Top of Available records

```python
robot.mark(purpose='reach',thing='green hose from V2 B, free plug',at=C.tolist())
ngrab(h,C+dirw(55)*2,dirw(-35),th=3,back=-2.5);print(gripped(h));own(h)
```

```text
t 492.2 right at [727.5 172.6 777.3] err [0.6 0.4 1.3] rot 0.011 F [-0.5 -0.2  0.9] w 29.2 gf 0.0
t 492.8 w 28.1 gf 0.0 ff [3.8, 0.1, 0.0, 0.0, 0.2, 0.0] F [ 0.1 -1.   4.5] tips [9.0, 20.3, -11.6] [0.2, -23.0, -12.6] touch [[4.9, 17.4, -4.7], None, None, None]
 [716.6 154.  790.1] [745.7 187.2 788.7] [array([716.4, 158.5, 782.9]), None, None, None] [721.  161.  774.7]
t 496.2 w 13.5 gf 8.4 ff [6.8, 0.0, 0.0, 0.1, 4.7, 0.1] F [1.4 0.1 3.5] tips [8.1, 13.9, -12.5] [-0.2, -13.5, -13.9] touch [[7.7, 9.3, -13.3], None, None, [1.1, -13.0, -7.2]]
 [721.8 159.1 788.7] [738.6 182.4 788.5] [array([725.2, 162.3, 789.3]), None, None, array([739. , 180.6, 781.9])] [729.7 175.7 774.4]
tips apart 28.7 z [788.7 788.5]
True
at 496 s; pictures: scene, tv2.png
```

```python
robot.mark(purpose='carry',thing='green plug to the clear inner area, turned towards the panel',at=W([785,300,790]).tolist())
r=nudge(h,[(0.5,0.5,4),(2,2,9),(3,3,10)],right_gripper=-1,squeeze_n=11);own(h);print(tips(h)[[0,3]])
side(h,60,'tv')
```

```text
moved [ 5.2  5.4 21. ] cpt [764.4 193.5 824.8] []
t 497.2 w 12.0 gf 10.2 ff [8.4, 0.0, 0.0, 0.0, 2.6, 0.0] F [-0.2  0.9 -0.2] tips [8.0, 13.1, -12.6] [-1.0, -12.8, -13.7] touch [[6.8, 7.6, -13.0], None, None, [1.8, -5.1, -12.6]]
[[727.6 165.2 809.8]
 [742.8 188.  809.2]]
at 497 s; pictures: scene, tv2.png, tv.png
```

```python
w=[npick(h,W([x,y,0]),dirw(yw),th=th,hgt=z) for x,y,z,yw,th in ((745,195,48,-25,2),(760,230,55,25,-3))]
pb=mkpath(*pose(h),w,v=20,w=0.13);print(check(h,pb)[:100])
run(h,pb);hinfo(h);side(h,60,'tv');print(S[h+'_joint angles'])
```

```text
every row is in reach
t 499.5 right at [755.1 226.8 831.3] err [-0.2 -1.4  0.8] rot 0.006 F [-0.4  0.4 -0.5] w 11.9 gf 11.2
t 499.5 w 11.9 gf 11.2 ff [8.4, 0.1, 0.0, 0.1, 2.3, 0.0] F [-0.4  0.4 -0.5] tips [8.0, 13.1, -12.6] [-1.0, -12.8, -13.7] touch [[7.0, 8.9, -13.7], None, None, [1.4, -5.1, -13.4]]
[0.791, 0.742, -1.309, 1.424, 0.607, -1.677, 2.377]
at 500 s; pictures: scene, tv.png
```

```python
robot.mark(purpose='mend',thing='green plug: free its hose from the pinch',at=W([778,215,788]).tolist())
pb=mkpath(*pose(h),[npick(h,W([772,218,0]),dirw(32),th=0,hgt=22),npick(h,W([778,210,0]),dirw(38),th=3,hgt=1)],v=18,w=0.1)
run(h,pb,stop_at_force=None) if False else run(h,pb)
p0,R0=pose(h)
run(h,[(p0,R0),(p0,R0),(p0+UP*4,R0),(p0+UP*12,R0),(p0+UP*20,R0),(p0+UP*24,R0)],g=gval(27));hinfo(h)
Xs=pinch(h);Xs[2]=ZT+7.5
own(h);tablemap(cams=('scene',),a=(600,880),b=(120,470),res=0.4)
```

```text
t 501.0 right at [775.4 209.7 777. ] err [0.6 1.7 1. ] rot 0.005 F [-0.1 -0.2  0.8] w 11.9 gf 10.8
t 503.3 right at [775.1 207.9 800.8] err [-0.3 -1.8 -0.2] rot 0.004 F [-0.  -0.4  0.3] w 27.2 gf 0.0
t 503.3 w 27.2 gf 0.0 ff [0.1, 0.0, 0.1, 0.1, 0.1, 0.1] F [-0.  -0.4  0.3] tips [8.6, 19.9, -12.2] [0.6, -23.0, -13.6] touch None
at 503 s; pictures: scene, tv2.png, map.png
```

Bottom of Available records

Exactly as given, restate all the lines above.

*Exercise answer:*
```python
robot.mark(purpose='reach',thing='green hose from V2 B, free plug',at=C.tolist())
ngrab(h,C+dirw(55)*2,dirw(-35),th=3,back=-2.5);print(gripped(h));own(h)
```

```text
t 492.2 right at [727.5 172.6 777.3] err [0.6 0.4 1.3] rot 0.011 F [-0.5 -0.2  0.9] w 29.2 gf 0.0
t 492.8 w 28.1 gf 0.0 ff [3.8, 0.1, 0.0, 0.0, 0.2, 0.0] F [ 0.1 -1.   4.5] tips [9.0, 20.3, -11.6] [0.2, -23.0, -12.6] touch [[4.9, 17.4, -4.7], None, None, None]
 [716.6 154.  790.1] [745.7 187.2 788.7] [array([716.4, 158.5, 782.9]), None, None, None] [721.  161.  774.7]
t 496.2 w 13.5 gf 8.4 ff [6.8, 0.0, 0.0, 0.1, 4.7, 0.1] F [1.4 0.1 3.5] tips [8.1, 13.9, -12.5] [-0.2, -13.5, -13.9] touch [[7.7, 9.3, -13.3], None, None, [1.1, -13.0, -7.2]]
 [721.8 159.1 788.7] [738.6 182.4 788.5] [array([725.2, 162.3, 789.3]), None, None, array([739. , 180.6, 781.9])] [729.7 175.7 774.4]
tips apart 28.7 z [788.7 788.5]
True
at 496 s; pictures: scene, tv2.png
```

```python
robot.mark(purpose='carry',thing='green plug to the clear inner area, turned towards the panel',at=W([785,300,790]).tolist())
r=nudge(h,[(0.5,0.5,4),(2,2,9),(3,3,10)],right_gripper=-1,squeeze_n=11);own(h);print(tips(h)[[0,3]])
side(h,60,'tv')
```

```text
moved [ 5.2  5.4 21. ] cpt [764.4 193.5 824.8] []
t 497.2 w 12.0 gf 10.2 ff [8.4, 0.0, 0.0, 0.0, 2.6, 0.0] F [-0.2  0.9 -0.2] tips [8.0, 13.1, -12.6] [-1.0, -12.8, -13.7] touch [[6.8, 7.6, -13.0], None, None, [1.8, -5.1, -12.6]]
[[727.6 165.2 809.8]
 [742.8 188.  809.2]]
at 497 s; pictures: scene, tv2.png, tv.png
```

```python
w=[npick(h,W([x,y,0]),dirw(yw),th=th,hgt=z) for x,y,z,yw,th in ((745,195,48,-25,2),(760,230,55,25,-3))]
pb=mkpath(*pose(h),w,v=20,w=0.13);print(check(h,pb)[:100])
run(h,pb);hinfo(h);side(h,60,'tv');print(S[h+'_joint angles'])
```

```text
every row is in reach
t 499.5 right at [755.1 226.8 831.3] err [-0.2 -1.4  0.8] rot 0.006 F [-0.4  0.4 -0.5] w 11.9 gf 11.2
t 499.5 w 11.9 gf 11.2 ff [8.4, 0.1, 0.0, 0.1, 2.3, 0.0] F [-0.4  0.4 -0.5] tips [8.0, 13.1, -12.6] [-1.0, -12.8, -13.7] touch [[7.0, 8.9, -13.7], None, None, [1.4, -5.1, -13.4]]
[0.791, 0.742, -1.309, 1.424, 0.607, -1.677, 2.377]
at 500 s; pictures: scene, tv.png
```

```python
robot.mark(purpose='mend',thing='green plug: free its hose from the pinch',at=W([778,215,788]).tolist())
pb=mkpath(*pose(h),[npick(h,W([772,218,0]),dirw(32),th=0,hgt=22),npick(h,W([778,210,0]),dirw(38),th=3,hgt=1)],v=18,w=0.1)
run(h,pb,stop_at_force=None) if False else run(h,pb)
p0,R0=pose(h)
run(h,[(p0,R0),(p0,R0),(p0+UP*4,R0),(p0+UP*12,R0),(p0+UP*20,R0),(p0+UP*24,R0)],g=gval(27));hinfo(h)
Xs=pinch(h);Xs[2]=ZT+7.5
own(h);tablemap(cams=('scene',),a=(600,880),b=(120,470),res=0.4)
```

```text
t 501.0 right at [775.4 209.7 777. ] err [0.6 1.7 1. ] rot 0.005 F [-0.1 -0.2  0.8] w 11.9 gf 10.8
t 503.3 right at [775.1 207.9 800.8] err [-0.3 -1.8 -0.2] rot 0.004 F [-0.  -0.4  0.3] w 27.2 gf 0.0
t 503.3 w 27.2 gf 0.0 ff [0.1, 0.0, 0.1, 0.1, 0.1, 0.1] F [-0.  -0.4  0.3] tips [8.6, 19.9, -12.2] [0.6, -23.0, -13.6] touch None
at 503 s; pictures: scene, tv2.png, map.png
```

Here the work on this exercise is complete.